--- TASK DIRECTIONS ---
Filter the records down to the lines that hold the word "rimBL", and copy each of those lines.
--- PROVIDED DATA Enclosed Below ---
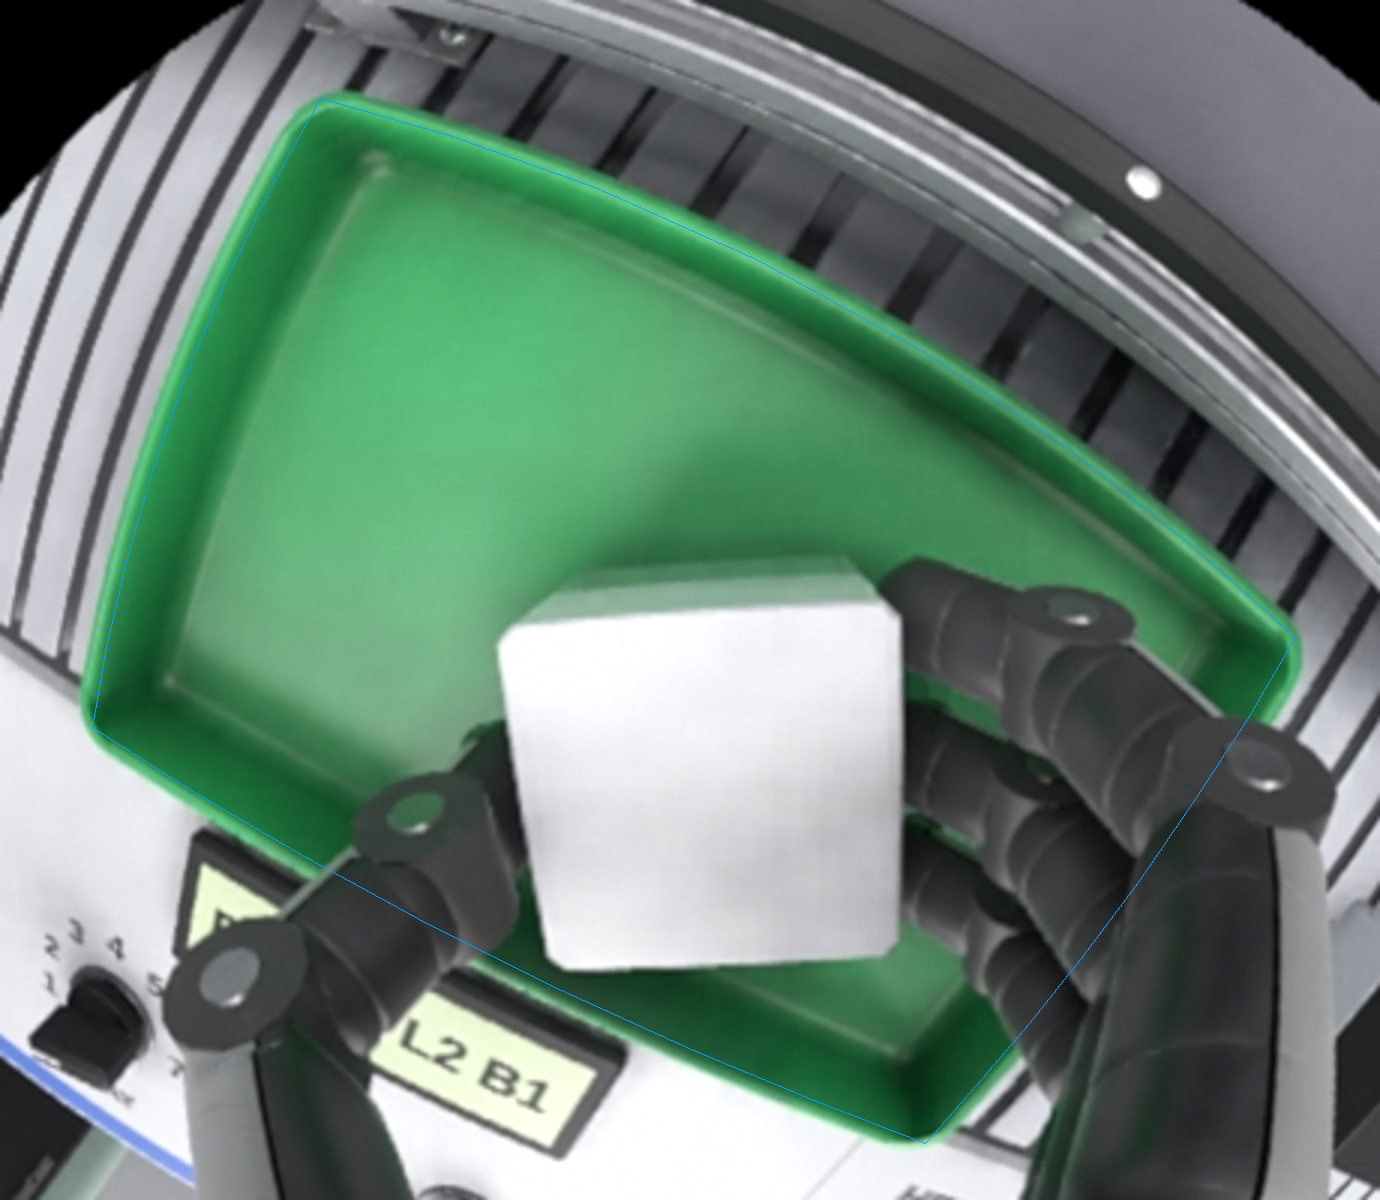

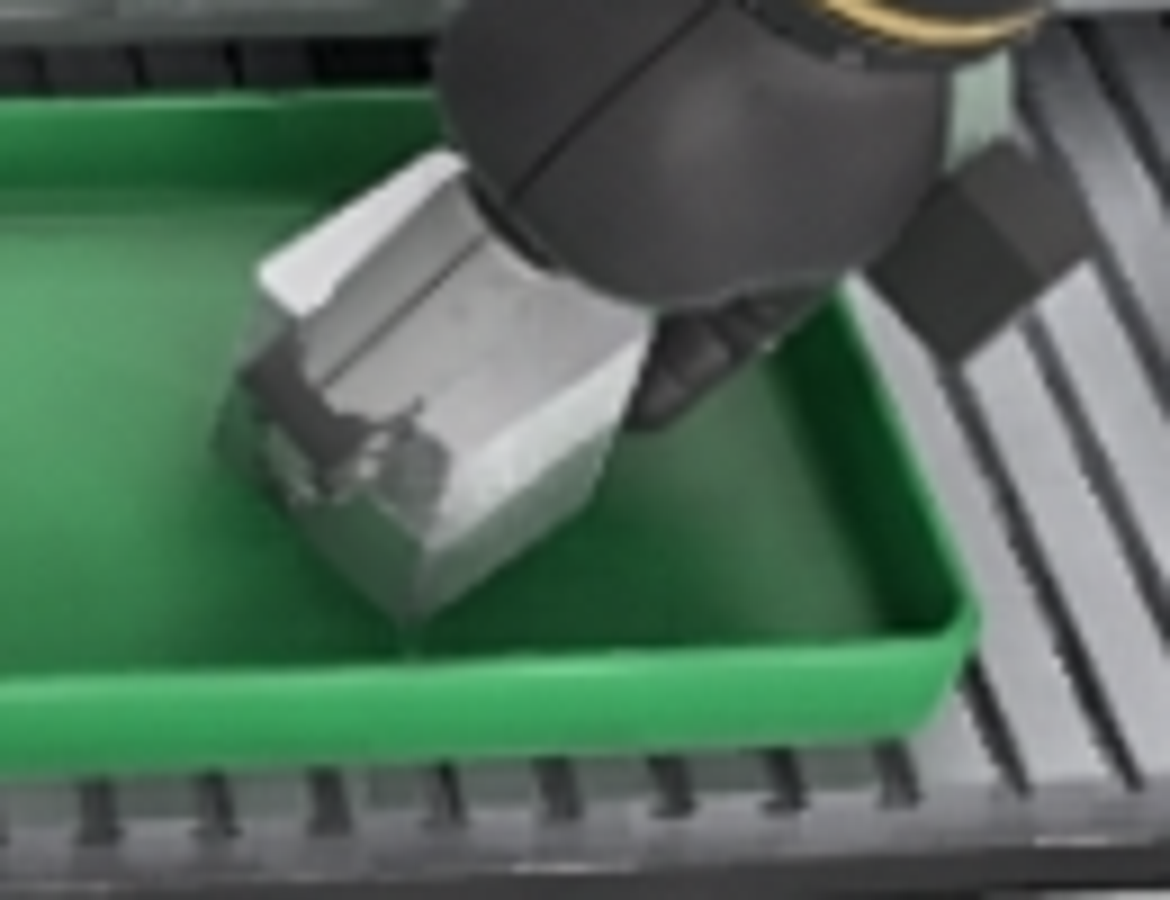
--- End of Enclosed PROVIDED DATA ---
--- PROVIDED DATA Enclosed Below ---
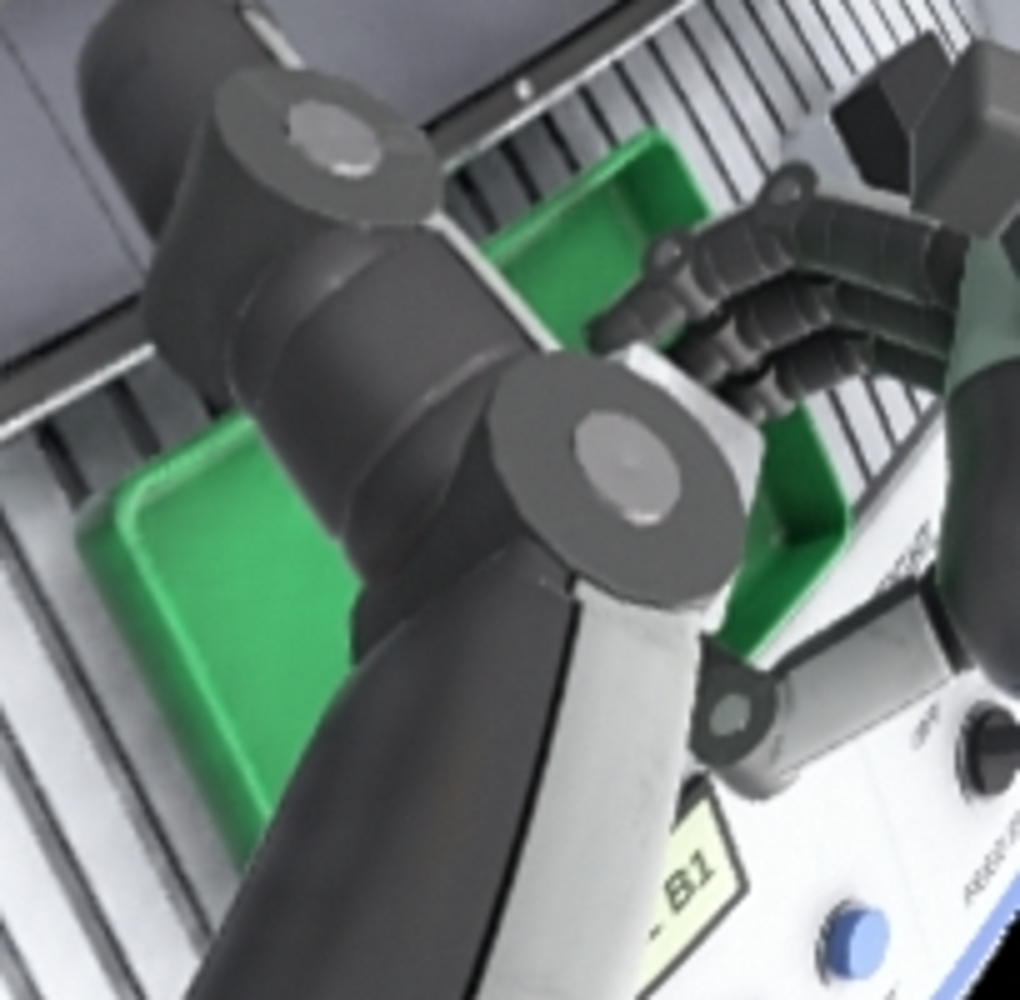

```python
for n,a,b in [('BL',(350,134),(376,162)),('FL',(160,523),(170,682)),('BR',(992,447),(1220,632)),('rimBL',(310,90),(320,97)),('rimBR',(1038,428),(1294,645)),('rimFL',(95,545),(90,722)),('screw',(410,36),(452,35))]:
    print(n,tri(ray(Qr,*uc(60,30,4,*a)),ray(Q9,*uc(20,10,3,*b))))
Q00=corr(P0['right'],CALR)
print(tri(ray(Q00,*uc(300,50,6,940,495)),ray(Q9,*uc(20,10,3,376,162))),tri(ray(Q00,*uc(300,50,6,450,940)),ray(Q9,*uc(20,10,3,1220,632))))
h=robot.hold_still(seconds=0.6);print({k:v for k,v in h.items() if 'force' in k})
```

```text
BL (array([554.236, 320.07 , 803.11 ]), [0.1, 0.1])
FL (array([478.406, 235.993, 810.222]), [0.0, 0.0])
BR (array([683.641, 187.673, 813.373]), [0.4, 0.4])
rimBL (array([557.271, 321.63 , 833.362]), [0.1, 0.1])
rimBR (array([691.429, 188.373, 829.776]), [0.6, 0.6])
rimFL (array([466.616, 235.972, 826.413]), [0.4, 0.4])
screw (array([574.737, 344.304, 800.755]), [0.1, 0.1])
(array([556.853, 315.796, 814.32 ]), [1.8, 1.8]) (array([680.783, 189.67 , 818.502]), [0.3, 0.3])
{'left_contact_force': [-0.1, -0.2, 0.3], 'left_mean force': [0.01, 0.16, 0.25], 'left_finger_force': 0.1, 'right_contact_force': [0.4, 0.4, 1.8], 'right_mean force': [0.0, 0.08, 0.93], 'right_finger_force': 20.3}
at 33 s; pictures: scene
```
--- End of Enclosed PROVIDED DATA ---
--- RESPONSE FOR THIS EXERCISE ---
for n,a,b in [('BL',(350,134),(376,162)),('FL',(160,523),(170,682)),('BR',(992,447),(1220,632)),('rimBL',(310,90),(320,97)),('rimBR',(1038,428),(1294,645)),('rimFL',(95,545),(90,722)),('screw',(410,36),(452,35))]:
rimBL (array([557.271, 321.63 , 833.362]), [0.1, 0.1])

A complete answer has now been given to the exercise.